Kobo Writing Life Podcast

In this episode, Christine takes you behind the scenes at Kobo to hear from colleagues on five different Kobo teams who each play a different role in getting eBooks to customers and analyzing data post-publication. Tune in to hear from:

Chris, KWL Development

  • “Our goal is to make it as easy as possible for our users to publish their content, and then after that do as much as possible to drive the success of those published titles.”
  • How does the dev team manage to wrangle KWL’s seemingly never-ending list of features and ideas we want to implement? He has to balance new projects with maintaining and testing the current platform, and evaluating the necessity and value of each new idea.
  • With each new to-do item, he needs to collaborate with the rest of the broad Kobo team to make sure we can support these changes from a data and software perspective.

Sarah, Content Analytics

  • Why and how you should measure the halo effect of promotions and price changes.
  • Learning what prices sell well in different countries - certain geos are more price-sensitive than others, and you can adjust your territory pricing accordingly. For example, US and UK shoppers are used to paying less for eBooks, while readers in Australia, New Zealand, and Canada are more willing to pay more.

Ben, QA & Content Display

  • Ben's main responsibility involves seeing content coming in and deciding whether or not it's ready to go for sale to customers. When the answer is no, his team works to problem solve, find bugs, and support fixes.
  • Common errors found during the QA process: all content lumped in chapter 1; mismatched file uploaded for the title (ex Book 2 in a series instead of Book 1); missing or out of order chapters; low image quality.
  • Ben's favourite QA lingo. Aren't you dying to know what an obfuscated font is?
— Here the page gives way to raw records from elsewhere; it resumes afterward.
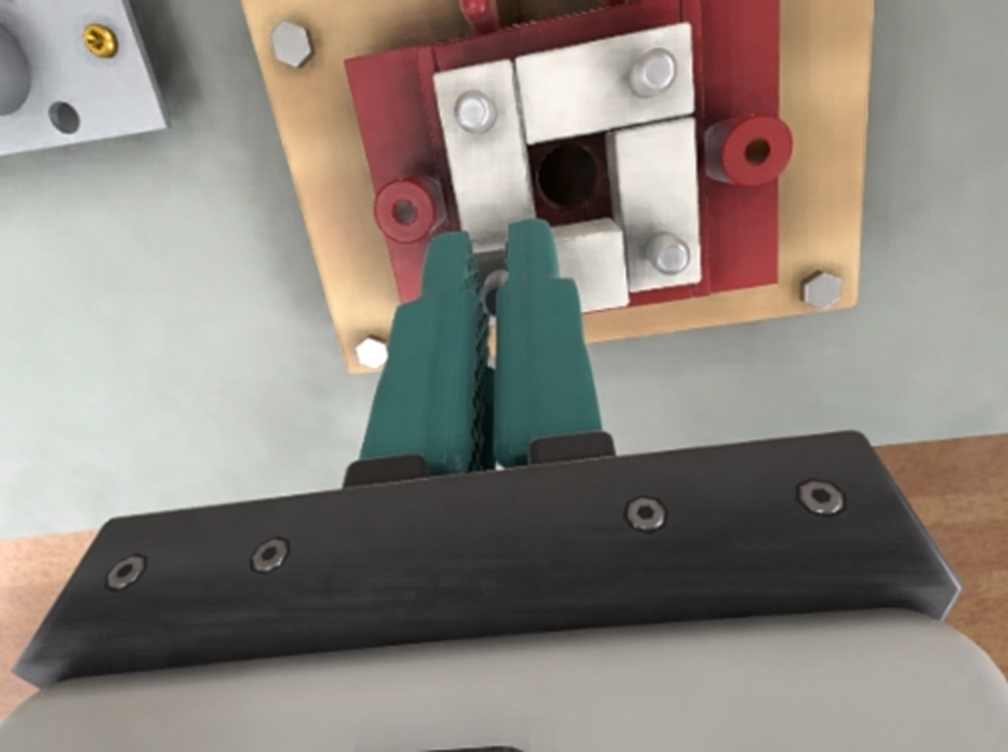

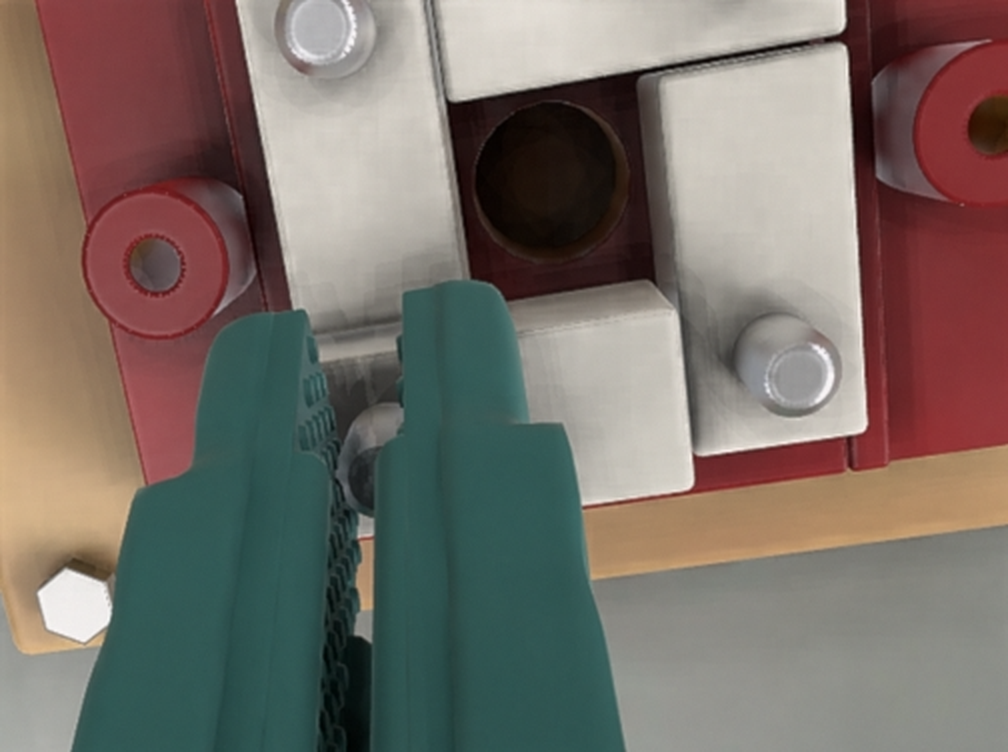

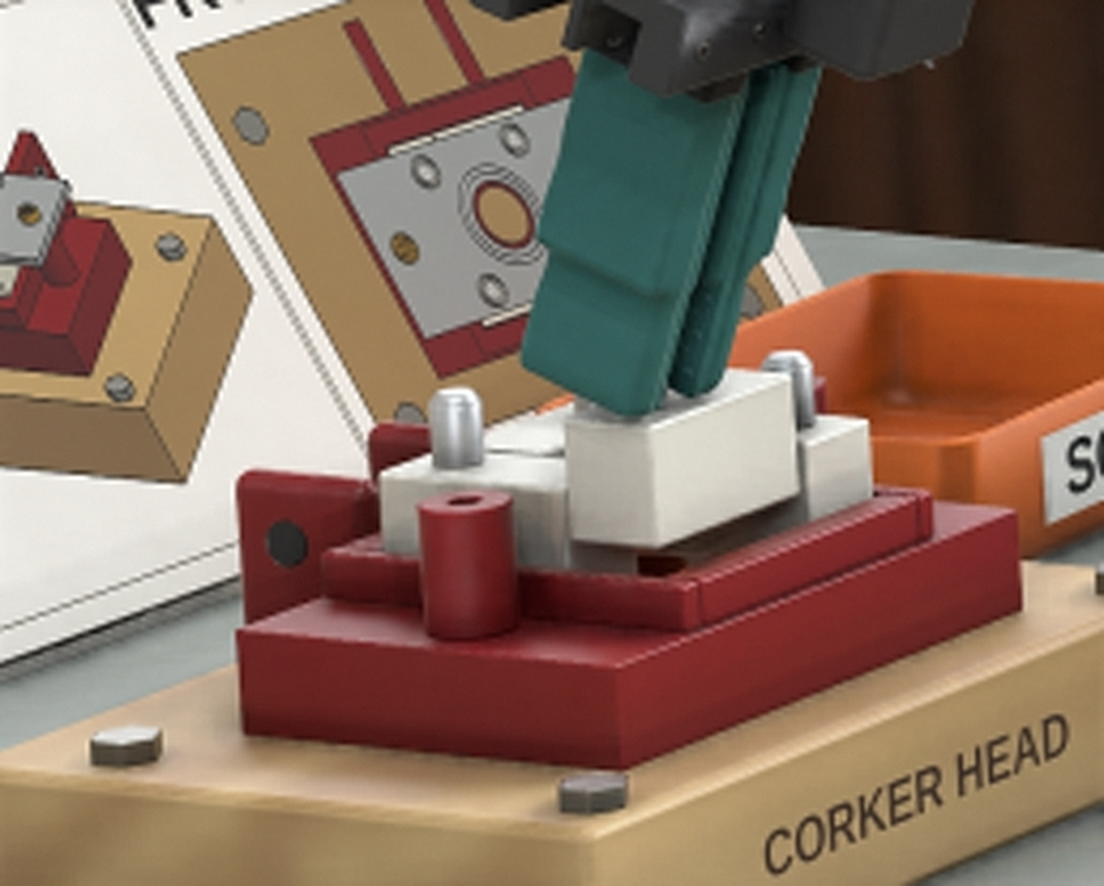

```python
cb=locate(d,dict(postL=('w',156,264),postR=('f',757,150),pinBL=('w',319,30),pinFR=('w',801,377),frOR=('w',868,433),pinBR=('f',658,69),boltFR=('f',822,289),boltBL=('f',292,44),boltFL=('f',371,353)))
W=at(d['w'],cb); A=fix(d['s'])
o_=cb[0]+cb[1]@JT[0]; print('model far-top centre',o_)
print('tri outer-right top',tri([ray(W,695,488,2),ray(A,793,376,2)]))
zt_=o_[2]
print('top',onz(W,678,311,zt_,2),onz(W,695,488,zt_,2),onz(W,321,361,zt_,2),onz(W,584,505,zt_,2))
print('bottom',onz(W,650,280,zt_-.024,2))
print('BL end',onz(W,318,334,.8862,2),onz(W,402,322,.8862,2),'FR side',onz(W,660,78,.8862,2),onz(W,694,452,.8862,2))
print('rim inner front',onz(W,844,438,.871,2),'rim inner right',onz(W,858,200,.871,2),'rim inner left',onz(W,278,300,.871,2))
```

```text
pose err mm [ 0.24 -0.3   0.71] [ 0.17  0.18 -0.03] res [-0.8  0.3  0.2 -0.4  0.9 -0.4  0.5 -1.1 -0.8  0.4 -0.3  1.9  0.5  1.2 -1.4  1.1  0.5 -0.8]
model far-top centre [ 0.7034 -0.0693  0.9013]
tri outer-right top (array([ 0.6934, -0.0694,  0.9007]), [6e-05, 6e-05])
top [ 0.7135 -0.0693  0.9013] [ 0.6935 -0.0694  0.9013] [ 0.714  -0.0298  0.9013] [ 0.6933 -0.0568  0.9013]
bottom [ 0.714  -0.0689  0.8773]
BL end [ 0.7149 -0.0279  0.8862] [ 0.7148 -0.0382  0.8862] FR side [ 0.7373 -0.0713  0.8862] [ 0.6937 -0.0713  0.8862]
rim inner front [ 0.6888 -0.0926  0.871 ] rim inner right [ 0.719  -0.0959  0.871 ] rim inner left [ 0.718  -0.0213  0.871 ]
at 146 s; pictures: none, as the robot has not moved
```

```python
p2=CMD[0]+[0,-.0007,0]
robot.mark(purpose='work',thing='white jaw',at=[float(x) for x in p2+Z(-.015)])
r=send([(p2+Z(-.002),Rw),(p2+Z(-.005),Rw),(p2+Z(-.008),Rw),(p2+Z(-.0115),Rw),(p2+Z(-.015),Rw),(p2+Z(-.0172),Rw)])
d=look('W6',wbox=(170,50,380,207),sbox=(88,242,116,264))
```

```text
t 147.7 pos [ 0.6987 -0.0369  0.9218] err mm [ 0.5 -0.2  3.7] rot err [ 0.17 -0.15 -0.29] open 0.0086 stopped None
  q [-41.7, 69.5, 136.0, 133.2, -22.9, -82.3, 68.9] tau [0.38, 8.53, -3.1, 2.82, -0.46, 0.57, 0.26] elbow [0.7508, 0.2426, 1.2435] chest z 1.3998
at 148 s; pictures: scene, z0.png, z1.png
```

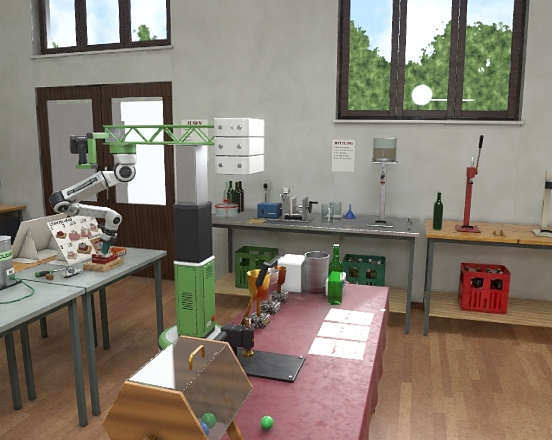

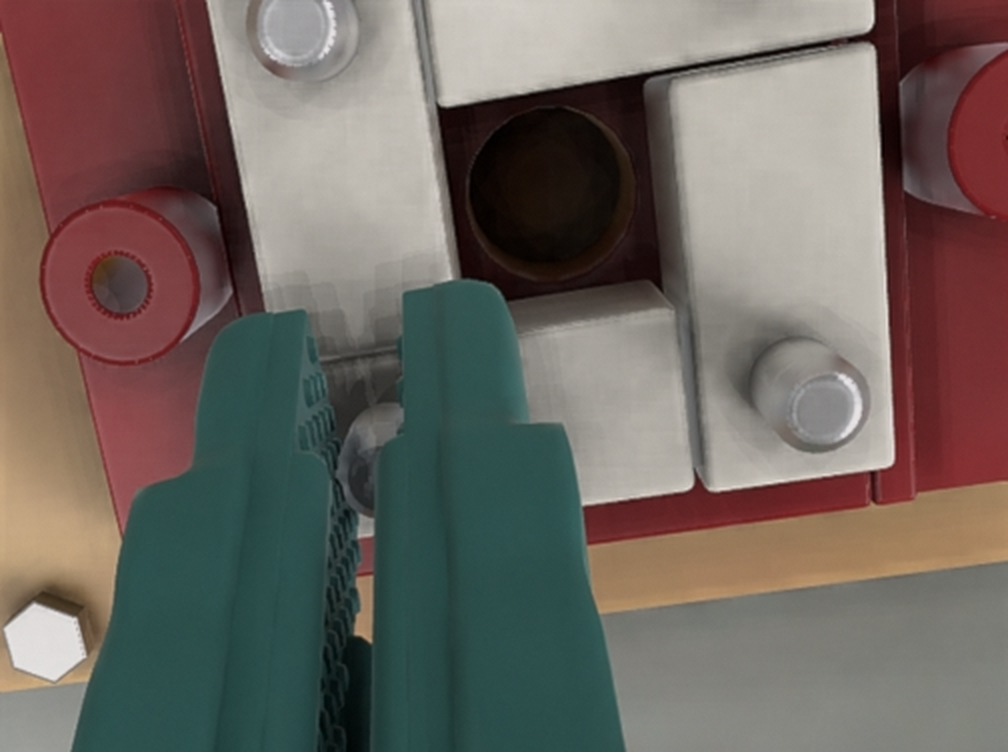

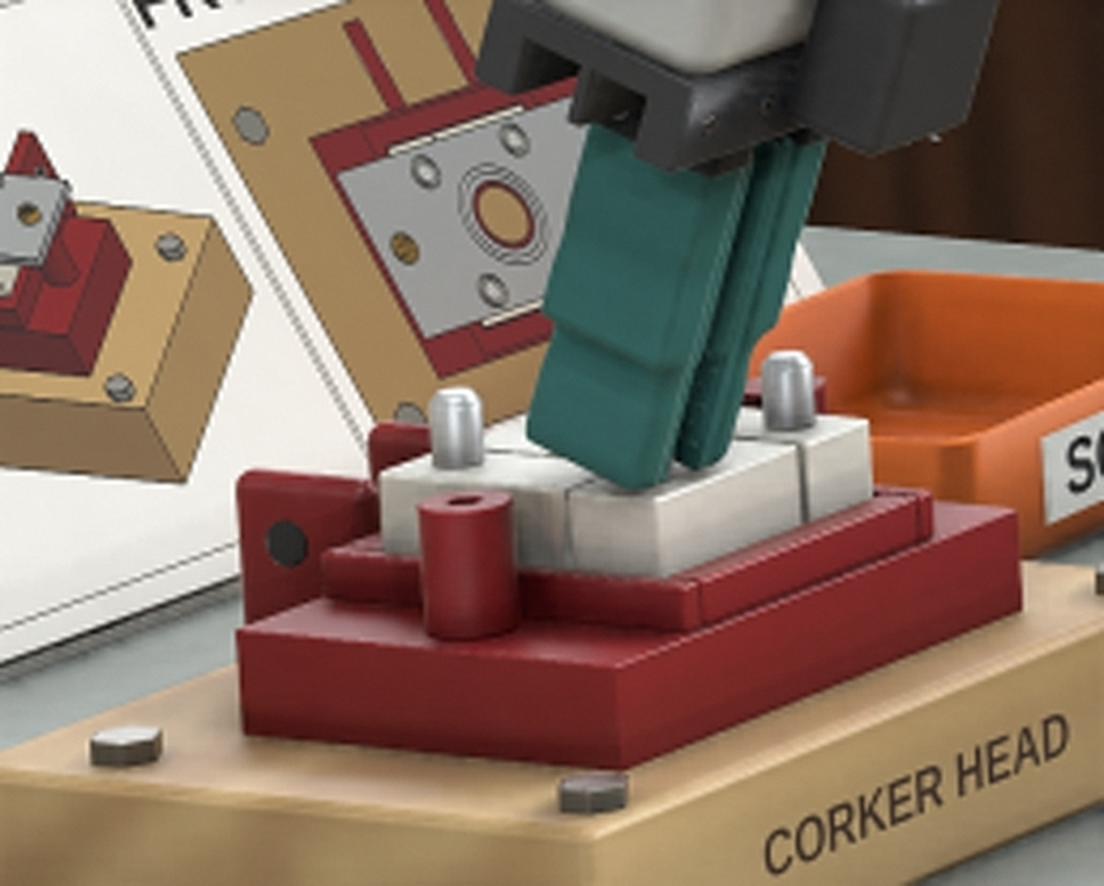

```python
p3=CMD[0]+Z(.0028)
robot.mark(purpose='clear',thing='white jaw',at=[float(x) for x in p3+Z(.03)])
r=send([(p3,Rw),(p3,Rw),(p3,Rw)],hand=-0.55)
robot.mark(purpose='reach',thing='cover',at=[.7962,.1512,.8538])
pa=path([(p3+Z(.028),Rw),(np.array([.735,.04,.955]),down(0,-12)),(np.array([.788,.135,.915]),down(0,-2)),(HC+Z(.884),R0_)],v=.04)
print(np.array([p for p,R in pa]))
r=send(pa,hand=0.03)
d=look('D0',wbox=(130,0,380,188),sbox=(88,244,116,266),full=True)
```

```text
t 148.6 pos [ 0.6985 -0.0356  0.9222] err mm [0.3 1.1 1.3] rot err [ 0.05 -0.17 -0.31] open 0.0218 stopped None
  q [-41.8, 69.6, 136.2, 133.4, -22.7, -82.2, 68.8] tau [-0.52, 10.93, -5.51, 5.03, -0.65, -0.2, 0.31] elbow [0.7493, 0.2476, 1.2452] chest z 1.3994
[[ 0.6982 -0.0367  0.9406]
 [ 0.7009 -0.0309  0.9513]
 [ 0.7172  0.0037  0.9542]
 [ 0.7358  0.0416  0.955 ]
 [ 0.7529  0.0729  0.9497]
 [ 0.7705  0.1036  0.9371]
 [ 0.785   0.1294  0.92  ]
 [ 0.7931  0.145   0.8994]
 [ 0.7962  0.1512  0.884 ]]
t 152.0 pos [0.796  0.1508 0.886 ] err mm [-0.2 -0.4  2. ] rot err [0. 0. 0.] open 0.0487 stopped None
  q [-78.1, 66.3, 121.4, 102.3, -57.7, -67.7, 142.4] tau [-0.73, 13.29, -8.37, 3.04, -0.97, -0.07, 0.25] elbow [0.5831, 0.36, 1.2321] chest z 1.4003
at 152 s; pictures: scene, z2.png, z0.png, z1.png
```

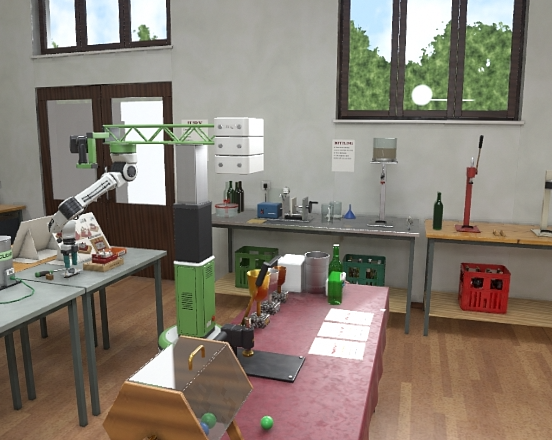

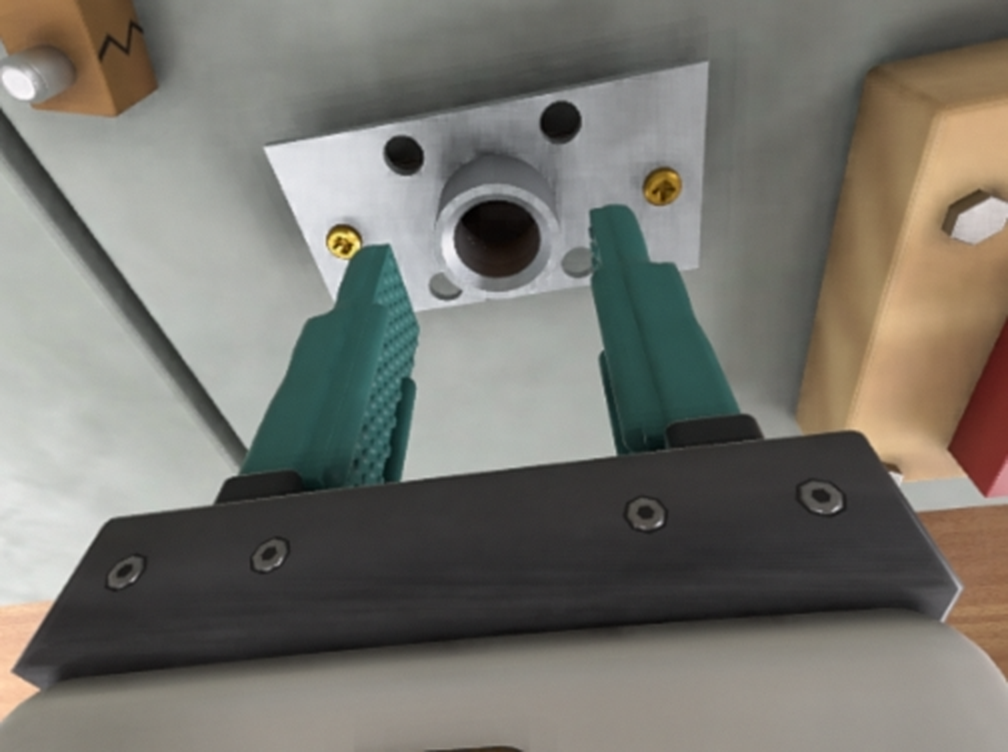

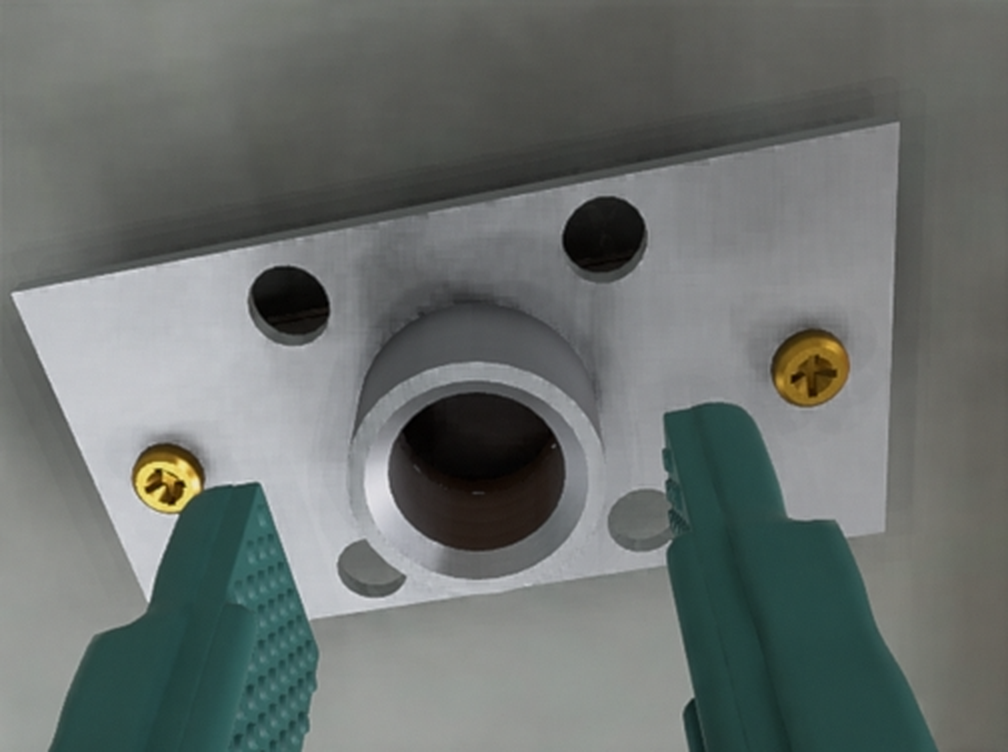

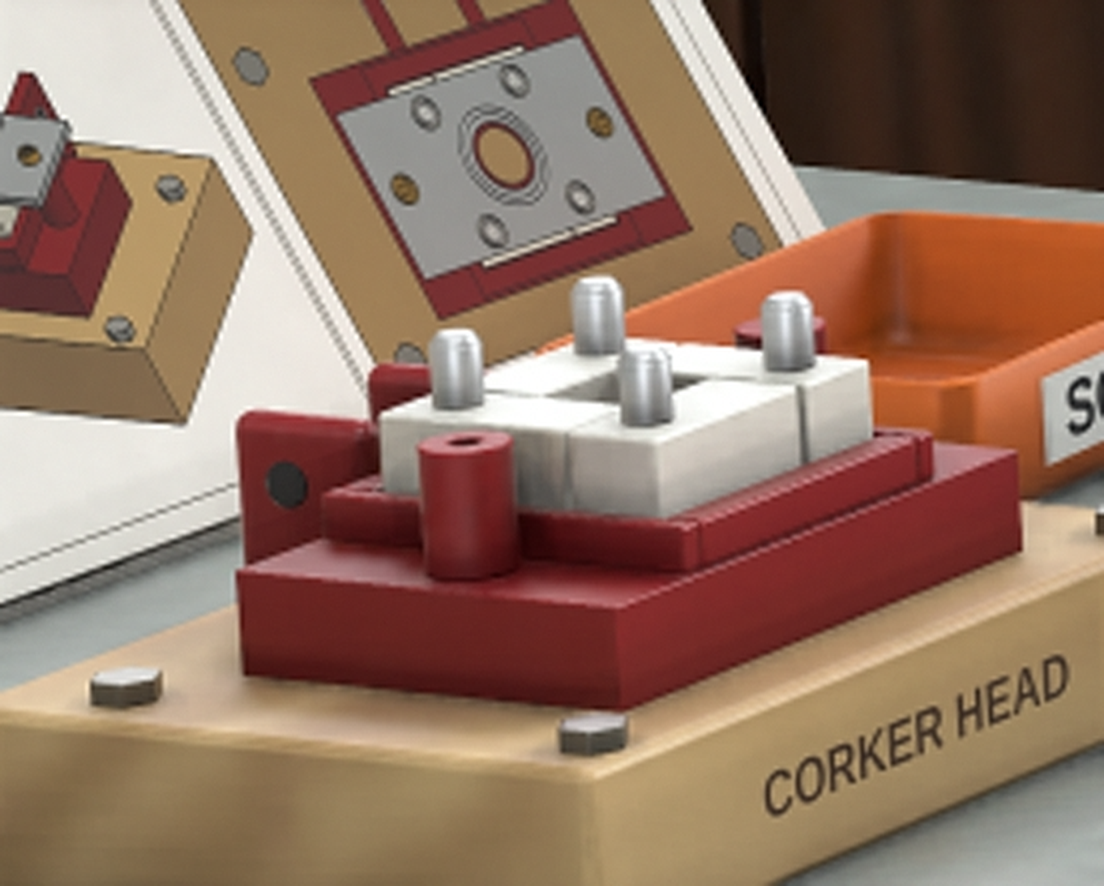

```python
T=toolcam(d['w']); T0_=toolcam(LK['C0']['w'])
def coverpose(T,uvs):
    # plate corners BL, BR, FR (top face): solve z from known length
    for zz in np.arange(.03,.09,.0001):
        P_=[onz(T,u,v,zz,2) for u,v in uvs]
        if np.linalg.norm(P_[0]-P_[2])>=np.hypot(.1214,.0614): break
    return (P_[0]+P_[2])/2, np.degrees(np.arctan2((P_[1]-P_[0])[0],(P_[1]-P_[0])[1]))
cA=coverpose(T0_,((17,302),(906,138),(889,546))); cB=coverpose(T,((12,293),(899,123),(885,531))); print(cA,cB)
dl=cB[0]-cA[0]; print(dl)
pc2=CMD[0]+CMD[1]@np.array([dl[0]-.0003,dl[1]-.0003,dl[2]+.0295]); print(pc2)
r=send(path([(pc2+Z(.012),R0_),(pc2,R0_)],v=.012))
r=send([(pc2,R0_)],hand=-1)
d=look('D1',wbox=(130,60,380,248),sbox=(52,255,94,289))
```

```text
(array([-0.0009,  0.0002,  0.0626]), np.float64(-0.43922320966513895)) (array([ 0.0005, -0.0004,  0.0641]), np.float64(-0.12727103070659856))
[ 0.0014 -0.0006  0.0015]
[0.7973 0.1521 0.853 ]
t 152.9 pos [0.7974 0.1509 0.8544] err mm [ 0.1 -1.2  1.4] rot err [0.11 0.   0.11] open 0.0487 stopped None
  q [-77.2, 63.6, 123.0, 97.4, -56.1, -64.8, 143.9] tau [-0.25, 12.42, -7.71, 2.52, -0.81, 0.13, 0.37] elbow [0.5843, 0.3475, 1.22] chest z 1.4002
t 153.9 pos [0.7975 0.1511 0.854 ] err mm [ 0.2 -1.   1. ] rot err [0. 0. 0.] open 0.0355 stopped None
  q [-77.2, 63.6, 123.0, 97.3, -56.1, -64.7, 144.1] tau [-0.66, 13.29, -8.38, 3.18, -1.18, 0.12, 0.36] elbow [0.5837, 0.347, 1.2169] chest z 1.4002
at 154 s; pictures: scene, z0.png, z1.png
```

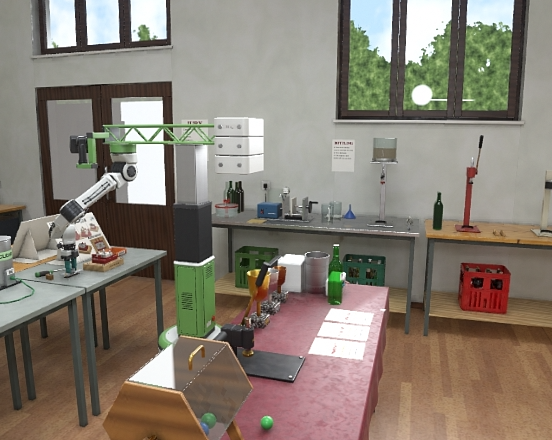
Patricia, Publisher Operations

  • The detective work of PubOps, who are always working to answer a question from a publisher, another internal team, or retail partner. Why hasn't a price changed? Why isn't a book for sale? Why has this eBook failed QA testing?
  • Why Patricia likes projects that involve launching in a new territory - a large cross-functional team basically gets to recreate Kobo, and rebuild the catalogue, in a short period of time.

Jared, Big Data

  • Reading data that Kobo collects and analyzes. How we're currently using it for our readers - to show them patterns in how they read, when they read, and help them set reading goals.
  • How we hope to share it with authors and publishers to help improve content and sales.

Do you have a question about what it takes to run a digital retail company that we didn't answer here? Leave a comment on our blog at www.kobowritinglife.com

Thanks for listening!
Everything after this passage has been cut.